Propriedade intelectual: ofensiva e rebelião criar PDF versão para impressão
07-Jun-2008
Nuno TelesUm dos campos onde a expansão dos mercados mais se tem feito sentir é o da criação intelectual. Esta categoria é obviamente difusa, já que aqui se incluem domínios tão diversos como a investigação científica ou a criação artística. No entanto, à imagem do que acontece com as mais variadas esferas da nossa vida social, a criação intelectual tem sido alvo de uma enorme ofensiva política que visa o endurecimento dos direitos de propriedade intelectual.

Assiste-se assim hoje ao que o professor de Direito James Boyle, recorrendo à apropriação privada da terra na Inglaterra do séc. XVIII como metáfora ilustrativa do actual processo, apelida de segundo movimento de "enclosures". De facto, embora os direitos de propriedade intelectual (por exemplo, direitos de autor ou patentes) não sejam novos, o seu campo de aplicação expandiu-se como nunca nos últimos vinte anos - veja-se o exemplo da directiva europeia que admite a aplicação de patentes (supostamente reservadas para as inovações tecnológicas) em meras compilações de factos como são as bases de dados. Soma-se ainda a imposição do enquadramento legal que regula a propriedade intelectual nos países mais desenvolvidos ao resto do mundo através de acordos internacionais como o TRIPs (Trade Related Intelectual Rroperty Rights), simbolicamente negociados no seio da OMC (Organização Mundial do Comércio).

Os argumentos invocados nesta ofensiva não são muito diferentes daqueles recorrentemente surgem no estafado discurso neoliberal: só com direitos de propriedade, que abarquem toda e qualquer criação intelectual, podem os criadores ser remunerados pelos eficientes mercados entretanto criados por esta engenharia social dominante. Este discurso mostra-se no mínimo limitado dadas as motivações intrínsecas, não pecuniárias que facilmente se podem identificar por detrás da criação intelectual. De facto, este movimento privatizador ignora e, pior, mina toda a criação que não se rege pelos voláteis e míopes apetites do mercado.

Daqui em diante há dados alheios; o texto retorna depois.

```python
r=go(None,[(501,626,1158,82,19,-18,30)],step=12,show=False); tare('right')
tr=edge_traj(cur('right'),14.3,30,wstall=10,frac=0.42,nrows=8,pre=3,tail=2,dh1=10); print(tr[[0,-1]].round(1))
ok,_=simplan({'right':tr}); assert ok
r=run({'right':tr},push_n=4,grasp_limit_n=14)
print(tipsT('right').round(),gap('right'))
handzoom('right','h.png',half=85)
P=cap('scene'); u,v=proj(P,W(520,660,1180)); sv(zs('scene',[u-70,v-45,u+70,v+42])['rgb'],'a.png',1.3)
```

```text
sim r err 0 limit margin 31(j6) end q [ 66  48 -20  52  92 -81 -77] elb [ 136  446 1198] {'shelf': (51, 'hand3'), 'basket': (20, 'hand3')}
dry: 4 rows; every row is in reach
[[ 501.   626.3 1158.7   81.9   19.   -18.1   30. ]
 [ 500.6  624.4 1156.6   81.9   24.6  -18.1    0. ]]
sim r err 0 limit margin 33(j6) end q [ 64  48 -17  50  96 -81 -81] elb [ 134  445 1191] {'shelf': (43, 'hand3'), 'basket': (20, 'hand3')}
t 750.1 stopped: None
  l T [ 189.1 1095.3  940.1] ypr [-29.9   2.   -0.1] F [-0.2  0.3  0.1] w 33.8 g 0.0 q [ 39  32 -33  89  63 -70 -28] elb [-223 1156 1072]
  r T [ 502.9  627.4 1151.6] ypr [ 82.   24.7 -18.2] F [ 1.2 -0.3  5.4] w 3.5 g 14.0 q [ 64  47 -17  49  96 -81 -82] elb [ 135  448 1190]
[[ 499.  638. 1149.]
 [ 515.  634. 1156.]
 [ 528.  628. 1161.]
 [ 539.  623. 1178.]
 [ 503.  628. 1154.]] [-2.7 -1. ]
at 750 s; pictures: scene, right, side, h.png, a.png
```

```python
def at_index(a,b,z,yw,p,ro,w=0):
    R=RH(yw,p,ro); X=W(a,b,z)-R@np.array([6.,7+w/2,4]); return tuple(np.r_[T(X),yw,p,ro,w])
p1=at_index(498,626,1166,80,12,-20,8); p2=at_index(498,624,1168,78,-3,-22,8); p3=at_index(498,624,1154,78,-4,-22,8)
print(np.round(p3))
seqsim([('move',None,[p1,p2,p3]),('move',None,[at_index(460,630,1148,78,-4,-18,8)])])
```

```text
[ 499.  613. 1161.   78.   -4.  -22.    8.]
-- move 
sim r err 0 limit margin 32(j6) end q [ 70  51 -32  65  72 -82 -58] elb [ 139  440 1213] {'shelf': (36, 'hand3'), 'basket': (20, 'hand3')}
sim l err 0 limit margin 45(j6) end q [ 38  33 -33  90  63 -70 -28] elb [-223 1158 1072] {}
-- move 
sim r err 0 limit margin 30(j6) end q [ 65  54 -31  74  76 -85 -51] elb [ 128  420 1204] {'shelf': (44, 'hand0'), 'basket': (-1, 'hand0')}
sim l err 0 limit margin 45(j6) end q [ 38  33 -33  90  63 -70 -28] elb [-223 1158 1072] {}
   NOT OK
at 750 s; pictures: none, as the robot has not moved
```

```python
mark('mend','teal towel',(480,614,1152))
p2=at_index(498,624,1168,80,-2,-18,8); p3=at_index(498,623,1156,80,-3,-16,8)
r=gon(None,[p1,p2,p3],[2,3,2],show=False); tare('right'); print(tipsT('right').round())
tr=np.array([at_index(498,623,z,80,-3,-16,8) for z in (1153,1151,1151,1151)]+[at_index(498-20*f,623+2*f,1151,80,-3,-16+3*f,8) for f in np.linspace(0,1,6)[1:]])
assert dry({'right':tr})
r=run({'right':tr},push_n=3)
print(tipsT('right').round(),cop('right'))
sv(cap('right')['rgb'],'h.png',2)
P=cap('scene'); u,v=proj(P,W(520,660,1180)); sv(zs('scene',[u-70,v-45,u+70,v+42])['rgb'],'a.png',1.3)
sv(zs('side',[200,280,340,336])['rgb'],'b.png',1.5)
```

No entanto, a presente ofensiva tem encontrado vasta resistência que de forma mais ou menos espontânea e, utilizando as novas tecnologias digitais, se vem manifestando nos mais diversos domínios. Por exemplo, hoje a música conhece novos e formidáveis canais de distribuição de anónimos que, através do seu computador, utilizam programas peer-to-peer (parceiro-a-parceiro). Estes novos arranjos institucionais permitiram uma difusão nunca antes imaginada de grupos de música, que se, por um lado, perdem os direitos de autor, por outro, ganham uma visibilidade pública que lhes permite compensar tais perdas com novos públicos para os seus concertos. Não é, por isso, de admirar que sejam inúmeros os grupos que se manifestam a favor destes novos esquemas. Outro exemplo paradigmático é o do software livre, com exemplos de enorme sucesso como o sistema operativo Linux ou o browser Mozilla Firefox. Este tipo de software não pode ser patenteado, estando protegido contra esta eventualidade através de uma licença ironicamente intitulada copyleft). Assim, ao estar publicamente disponível, o código-fonte (linhas de programação) deste software pode ser facilmente modificado e adequado às necessidades de cada um (desde que saiba programar).

O que emerge de novo nestes modos de distribuição e de produção de bens intangíveis, baptizados de "peer-production" por Yochai Blencker, é o facto da sua dinâmica se dever às contribuições voluntárias de milhares de utilizadores e programadores cujas motivações são várias (vontade de aprender, participação numa nova forma cooperativa de produção, vontade de partilhar, etc), mas onde, de uma maneira geral, as motivações pecuniárias estão ausentes. Não são necessários preços de mercado ou ordens superiores e hierarquias típicas das empresas capitalistas para a afectação de recursos. A tradicional dicotomia na coordenação da produção entre a empresa e o mercado fica assim ultrapassada neste modelo de criação onde a propriedade dos meios de produção (computadores e software) está descentralizada e a propriedade intelectual está praticamente ausente. É o movimento dos "anti-enclosures". O socialismo também passa por aqui.